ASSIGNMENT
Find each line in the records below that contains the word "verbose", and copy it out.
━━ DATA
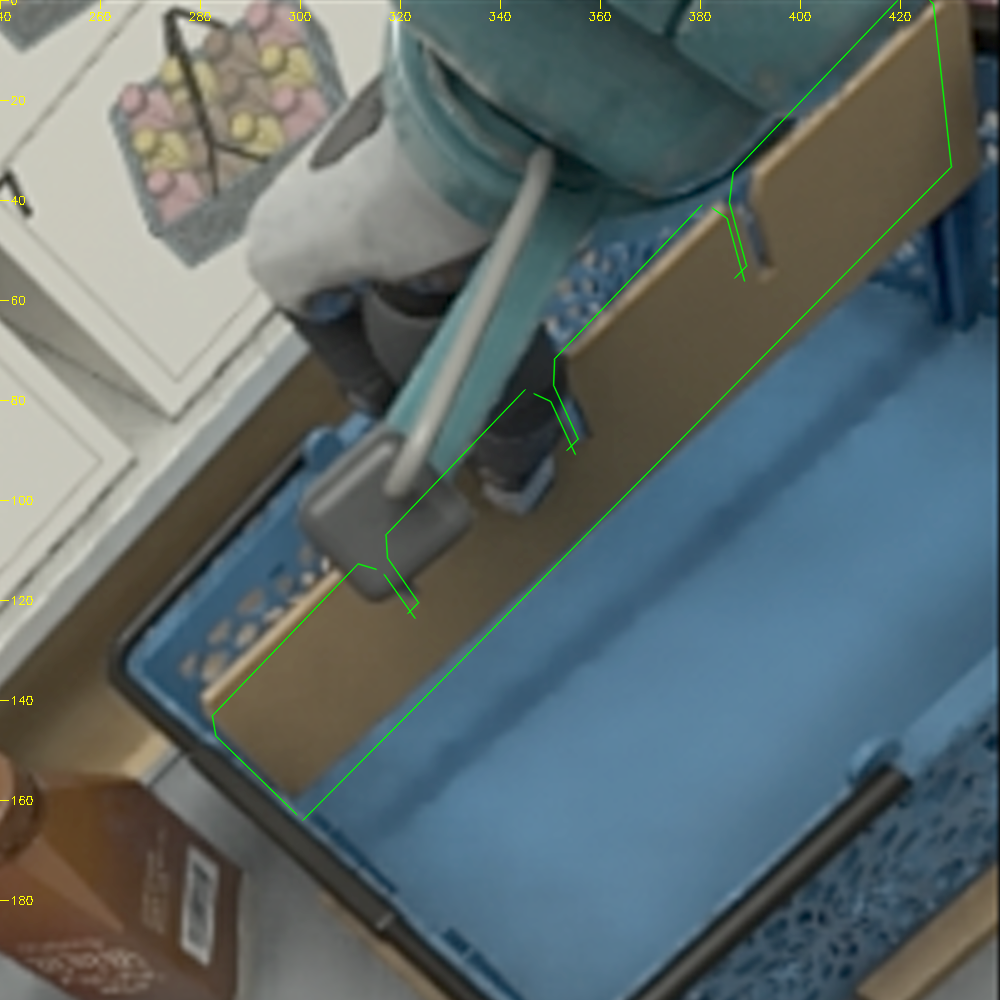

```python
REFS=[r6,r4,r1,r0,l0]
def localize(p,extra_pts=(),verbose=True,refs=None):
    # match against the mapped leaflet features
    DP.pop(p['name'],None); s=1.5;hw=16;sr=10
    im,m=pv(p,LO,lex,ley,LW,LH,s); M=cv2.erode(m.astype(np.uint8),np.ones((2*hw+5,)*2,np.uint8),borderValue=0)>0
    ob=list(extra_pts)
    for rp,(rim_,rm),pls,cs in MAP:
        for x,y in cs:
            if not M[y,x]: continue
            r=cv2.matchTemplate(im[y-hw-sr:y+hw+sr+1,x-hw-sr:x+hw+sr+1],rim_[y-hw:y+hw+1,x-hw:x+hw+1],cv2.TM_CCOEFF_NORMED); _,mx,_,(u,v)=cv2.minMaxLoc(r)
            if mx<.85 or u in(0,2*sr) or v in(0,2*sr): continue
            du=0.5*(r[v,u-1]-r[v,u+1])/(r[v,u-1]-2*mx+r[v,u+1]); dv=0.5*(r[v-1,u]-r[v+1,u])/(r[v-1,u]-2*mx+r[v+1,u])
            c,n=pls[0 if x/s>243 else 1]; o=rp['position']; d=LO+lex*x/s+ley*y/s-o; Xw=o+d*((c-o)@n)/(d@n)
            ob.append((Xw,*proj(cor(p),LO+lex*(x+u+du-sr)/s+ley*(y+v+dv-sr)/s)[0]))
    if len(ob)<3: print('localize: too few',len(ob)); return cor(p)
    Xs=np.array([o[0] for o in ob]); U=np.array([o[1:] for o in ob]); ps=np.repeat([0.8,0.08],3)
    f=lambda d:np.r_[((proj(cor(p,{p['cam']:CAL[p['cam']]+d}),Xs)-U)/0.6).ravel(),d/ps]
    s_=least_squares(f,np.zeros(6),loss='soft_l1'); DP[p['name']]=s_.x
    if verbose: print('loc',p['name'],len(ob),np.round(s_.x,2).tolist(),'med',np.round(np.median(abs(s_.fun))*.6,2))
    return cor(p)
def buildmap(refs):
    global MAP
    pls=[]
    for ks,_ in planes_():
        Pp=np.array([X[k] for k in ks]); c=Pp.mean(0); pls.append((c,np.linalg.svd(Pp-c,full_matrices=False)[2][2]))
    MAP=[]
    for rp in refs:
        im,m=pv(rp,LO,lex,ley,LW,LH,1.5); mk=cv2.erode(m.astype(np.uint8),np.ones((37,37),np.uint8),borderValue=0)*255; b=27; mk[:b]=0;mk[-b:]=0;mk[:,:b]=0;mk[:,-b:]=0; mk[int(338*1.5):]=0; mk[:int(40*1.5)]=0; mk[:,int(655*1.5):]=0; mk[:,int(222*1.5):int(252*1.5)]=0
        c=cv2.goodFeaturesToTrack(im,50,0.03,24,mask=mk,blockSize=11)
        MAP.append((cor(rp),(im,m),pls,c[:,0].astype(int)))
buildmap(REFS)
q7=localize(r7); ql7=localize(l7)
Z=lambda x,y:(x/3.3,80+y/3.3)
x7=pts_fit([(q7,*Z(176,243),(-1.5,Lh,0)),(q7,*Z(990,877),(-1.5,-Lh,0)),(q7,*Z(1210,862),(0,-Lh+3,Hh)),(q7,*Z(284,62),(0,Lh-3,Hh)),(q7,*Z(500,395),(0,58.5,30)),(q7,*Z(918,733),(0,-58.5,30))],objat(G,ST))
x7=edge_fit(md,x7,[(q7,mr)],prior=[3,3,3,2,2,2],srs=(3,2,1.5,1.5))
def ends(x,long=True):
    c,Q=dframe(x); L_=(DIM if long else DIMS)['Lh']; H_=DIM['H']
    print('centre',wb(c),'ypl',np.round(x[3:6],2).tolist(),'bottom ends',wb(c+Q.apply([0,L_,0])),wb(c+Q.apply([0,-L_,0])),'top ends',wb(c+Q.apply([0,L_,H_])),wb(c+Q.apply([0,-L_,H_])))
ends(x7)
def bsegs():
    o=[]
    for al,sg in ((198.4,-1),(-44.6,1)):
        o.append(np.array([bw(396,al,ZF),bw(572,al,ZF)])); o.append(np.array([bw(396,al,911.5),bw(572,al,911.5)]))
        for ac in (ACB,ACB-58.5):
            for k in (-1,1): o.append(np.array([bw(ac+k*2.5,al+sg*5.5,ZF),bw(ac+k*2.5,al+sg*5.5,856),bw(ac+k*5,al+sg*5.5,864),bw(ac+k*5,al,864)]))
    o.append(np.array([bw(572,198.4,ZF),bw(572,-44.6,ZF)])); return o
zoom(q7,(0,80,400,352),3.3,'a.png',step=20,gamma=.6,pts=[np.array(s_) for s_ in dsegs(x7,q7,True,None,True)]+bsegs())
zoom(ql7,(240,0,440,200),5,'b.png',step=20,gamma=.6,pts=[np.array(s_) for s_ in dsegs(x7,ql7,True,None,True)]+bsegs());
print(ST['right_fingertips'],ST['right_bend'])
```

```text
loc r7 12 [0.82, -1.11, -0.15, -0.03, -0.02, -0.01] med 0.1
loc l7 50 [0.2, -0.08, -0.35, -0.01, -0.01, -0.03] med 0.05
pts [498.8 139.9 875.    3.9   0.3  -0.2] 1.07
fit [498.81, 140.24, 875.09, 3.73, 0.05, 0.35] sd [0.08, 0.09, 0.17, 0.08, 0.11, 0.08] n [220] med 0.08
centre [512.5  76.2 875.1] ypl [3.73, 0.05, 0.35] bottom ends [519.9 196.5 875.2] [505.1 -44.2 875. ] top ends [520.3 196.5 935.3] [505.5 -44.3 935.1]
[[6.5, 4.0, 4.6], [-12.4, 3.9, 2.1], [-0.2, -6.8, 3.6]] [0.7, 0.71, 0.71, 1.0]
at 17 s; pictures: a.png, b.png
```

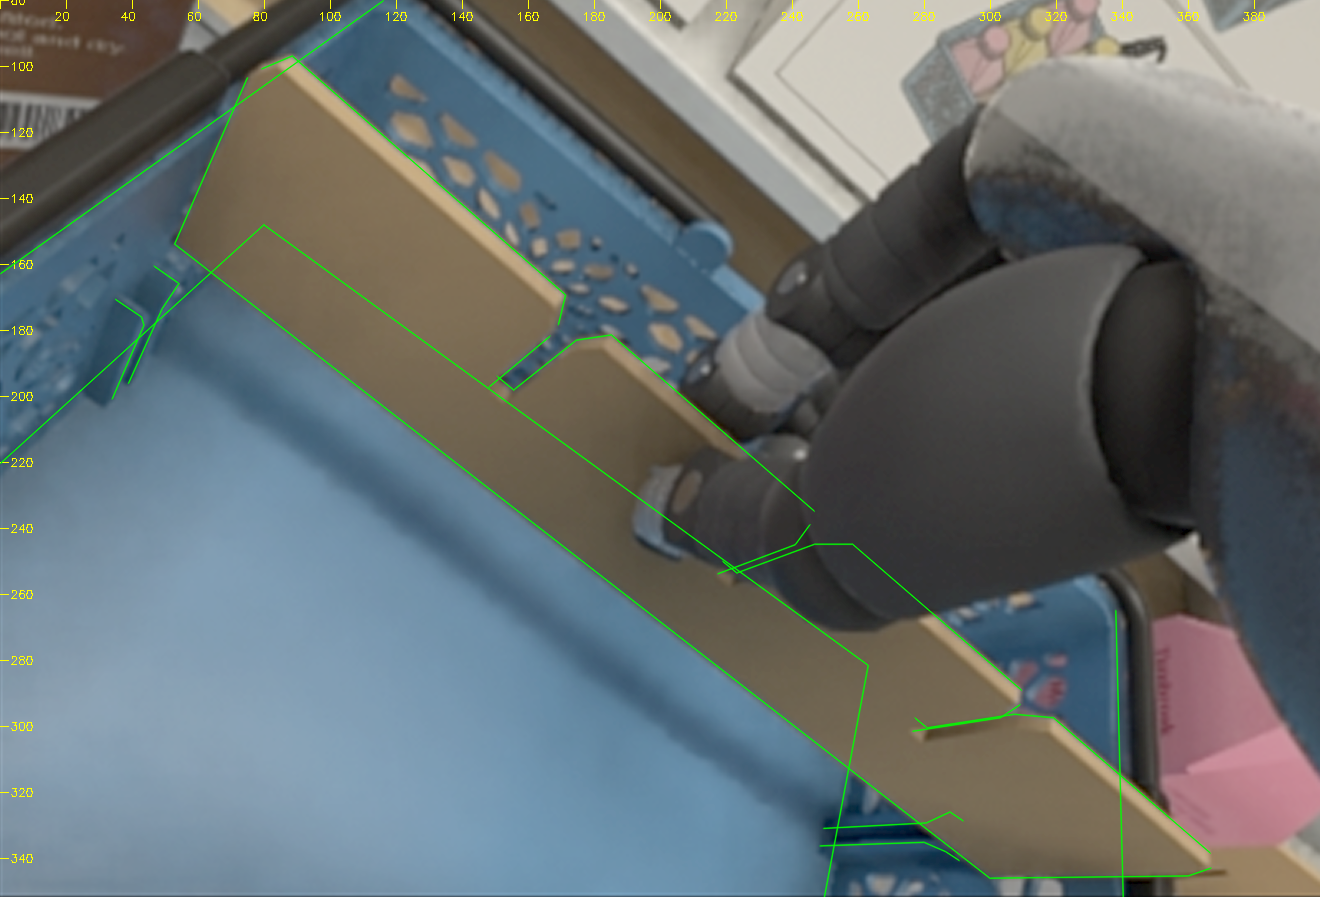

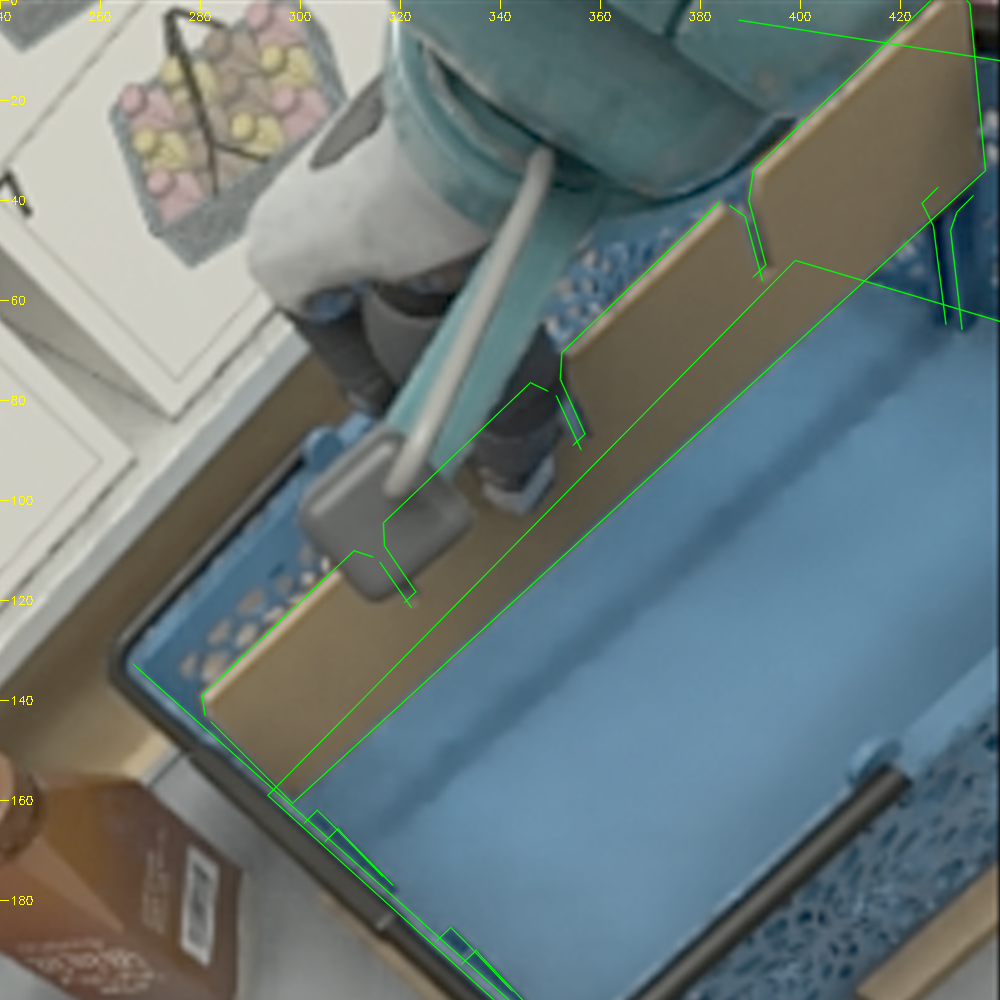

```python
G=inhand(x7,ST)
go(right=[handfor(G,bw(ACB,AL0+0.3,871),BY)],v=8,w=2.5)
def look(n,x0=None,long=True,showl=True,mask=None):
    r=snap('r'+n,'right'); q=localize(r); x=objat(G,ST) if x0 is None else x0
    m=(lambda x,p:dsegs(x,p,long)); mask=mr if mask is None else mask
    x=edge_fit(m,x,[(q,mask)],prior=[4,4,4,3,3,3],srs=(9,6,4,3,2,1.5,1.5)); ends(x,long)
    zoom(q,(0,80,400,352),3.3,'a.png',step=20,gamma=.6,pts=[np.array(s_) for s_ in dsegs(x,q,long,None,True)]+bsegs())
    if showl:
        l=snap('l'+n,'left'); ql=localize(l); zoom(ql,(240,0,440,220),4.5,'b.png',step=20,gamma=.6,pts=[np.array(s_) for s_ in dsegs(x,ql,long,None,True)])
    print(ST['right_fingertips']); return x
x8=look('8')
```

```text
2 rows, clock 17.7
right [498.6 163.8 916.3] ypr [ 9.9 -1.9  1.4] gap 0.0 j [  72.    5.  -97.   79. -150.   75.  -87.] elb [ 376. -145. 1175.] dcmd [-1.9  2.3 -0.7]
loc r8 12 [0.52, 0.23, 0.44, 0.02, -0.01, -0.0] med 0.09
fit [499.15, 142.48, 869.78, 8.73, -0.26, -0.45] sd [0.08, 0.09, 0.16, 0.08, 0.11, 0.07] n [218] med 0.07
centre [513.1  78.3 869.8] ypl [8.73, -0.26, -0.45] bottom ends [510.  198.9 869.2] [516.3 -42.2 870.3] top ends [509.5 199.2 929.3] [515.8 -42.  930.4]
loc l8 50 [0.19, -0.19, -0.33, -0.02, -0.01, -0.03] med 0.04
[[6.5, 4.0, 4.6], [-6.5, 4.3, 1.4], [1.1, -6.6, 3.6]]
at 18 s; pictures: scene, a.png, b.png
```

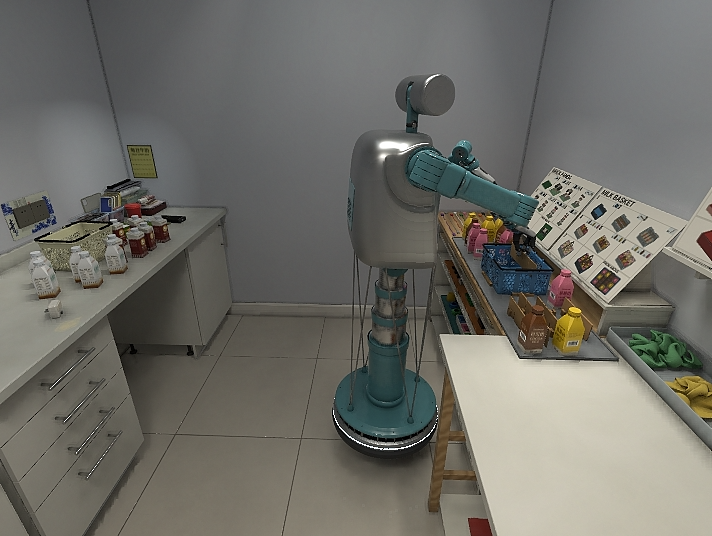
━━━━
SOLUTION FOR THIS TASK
def localize(p,extra_pts=(),verbose=True,refs=None):
    if verbose: print('loc',p['name'],len(ob),np.round(s_.x,2).tolist(),'med',np.round(np.median(abs(s_.fun))*.6,2))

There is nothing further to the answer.